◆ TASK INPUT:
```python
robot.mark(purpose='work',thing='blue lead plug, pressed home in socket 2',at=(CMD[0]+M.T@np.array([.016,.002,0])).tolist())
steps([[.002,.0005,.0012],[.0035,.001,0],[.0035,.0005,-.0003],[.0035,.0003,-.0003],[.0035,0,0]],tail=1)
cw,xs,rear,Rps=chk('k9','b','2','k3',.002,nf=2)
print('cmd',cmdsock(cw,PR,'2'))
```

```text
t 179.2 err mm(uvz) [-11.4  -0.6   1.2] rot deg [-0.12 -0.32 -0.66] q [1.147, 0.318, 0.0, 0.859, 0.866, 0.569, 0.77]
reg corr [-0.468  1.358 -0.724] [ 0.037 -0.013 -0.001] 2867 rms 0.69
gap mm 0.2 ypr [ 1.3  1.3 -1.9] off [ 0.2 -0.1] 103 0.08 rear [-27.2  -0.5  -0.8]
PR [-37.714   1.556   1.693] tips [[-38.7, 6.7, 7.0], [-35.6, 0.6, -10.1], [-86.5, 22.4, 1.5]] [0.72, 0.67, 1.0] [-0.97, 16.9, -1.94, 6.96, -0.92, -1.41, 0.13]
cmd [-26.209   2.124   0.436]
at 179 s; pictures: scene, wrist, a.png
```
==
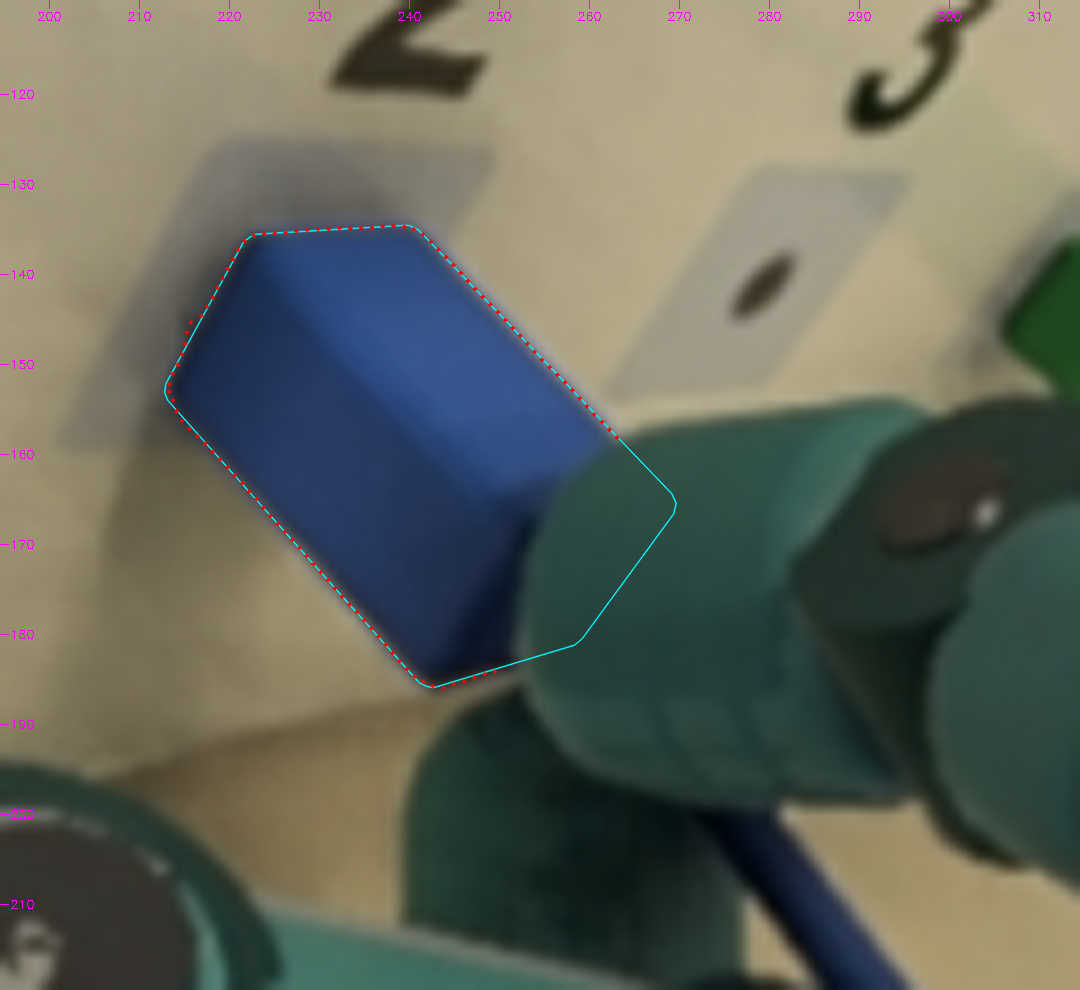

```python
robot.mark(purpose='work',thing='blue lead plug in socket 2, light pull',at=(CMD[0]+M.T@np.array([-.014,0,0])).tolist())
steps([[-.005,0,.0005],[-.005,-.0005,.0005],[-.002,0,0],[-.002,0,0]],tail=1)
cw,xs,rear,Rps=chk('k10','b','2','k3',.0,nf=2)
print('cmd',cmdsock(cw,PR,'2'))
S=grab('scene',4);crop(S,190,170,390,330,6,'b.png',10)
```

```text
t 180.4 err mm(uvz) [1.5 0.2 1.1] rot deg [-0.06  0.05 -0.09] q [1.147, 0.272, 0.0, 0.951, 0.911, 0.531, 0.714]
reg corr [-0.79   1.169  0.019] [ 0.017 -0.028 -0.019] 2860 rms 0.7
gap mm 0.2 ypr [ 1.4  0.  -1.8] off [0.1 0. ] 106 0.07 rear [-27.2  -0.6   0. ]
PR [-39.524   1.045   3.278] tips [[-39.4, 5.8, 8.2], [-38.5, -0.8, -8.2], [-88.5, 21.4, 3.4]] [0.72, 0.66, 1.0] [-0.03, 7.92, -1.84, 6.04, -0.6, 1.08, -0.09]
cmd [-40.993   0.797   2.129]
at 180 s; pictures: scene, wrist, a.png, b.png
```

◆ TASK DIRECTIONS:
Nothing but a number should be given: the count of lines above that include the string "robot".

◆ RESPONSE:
2